Il mister della Spal si sta ambientando a Ferrara, ma non si nasconde: "Allenare lontano dalla famiglia è dura"

Riavvolgete il nastro a quella notte del 2006. De Rossi tira il rigore, Cannavaro alza la coppa al cielo di Berlino. Sabato, in Spal-Benevento, saranno uno contro l’altro, sulle due panchine. Stima e amicizia non verranno scalfite, ma in ballo ci sono tre punti fondamentali per entrambi.

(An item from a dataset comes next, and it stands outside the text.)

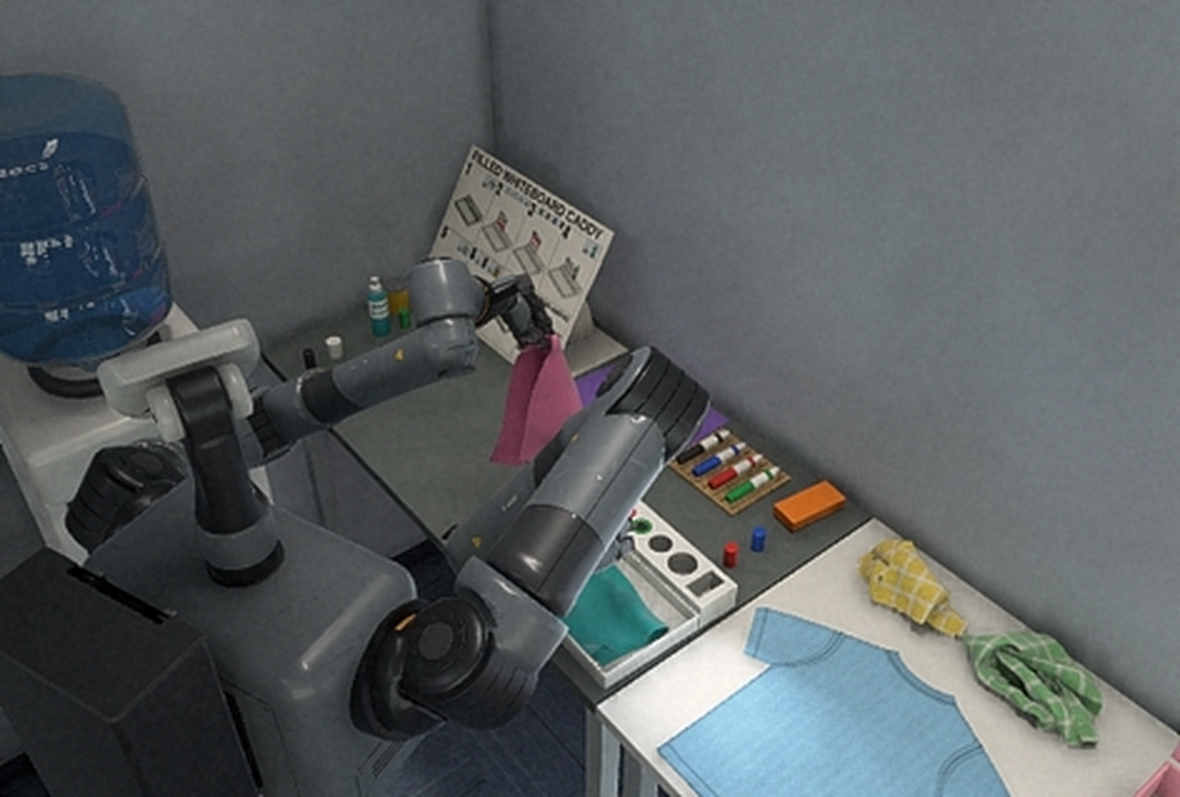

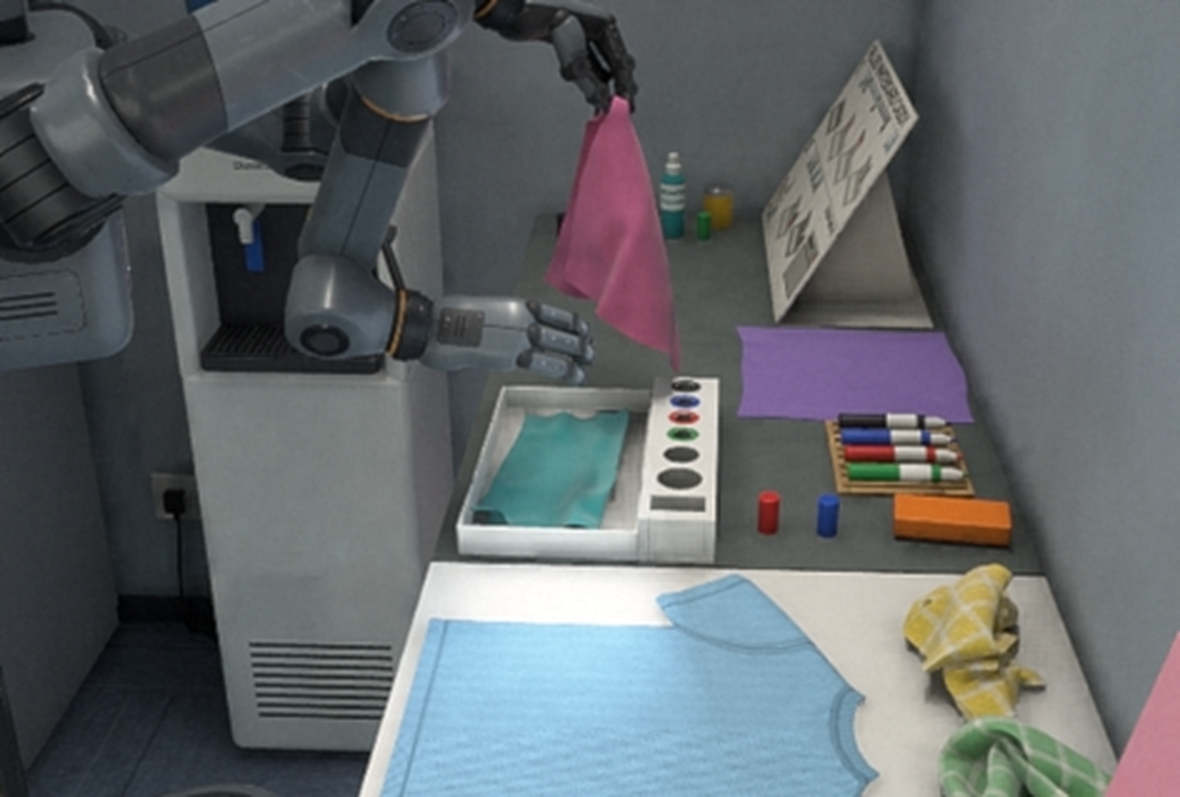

Mister, arriva il Benevento. Dalla classifica sembra una squadra alla portata e loro hanno molte assenze.
“Il Benevento è una squadra che è stata costruita per lottare per le prime posizioni. Ha fatto buone partite e ha raccolto meno punti di quelli che meritava. Esprimono a tratti buon calcio e c’è massimo rispetto da parte nostra”.

Sabato a Terni, la Spal ha giocato bene. Positivo il pressing alto e il possesso palla. Aspetto negativo il gol che continua a mancare.
“Cerchiamo di analizzare la prestazione, poi il gol non è mai un caso però può essere un fattore che oscilla. Io sono contento di quello che ho visto a Terni: se riuscissimo a replicare più partite così, rispetto a quanto visto per esempio a Cittadella, sarà più facile fare gol e vincere”.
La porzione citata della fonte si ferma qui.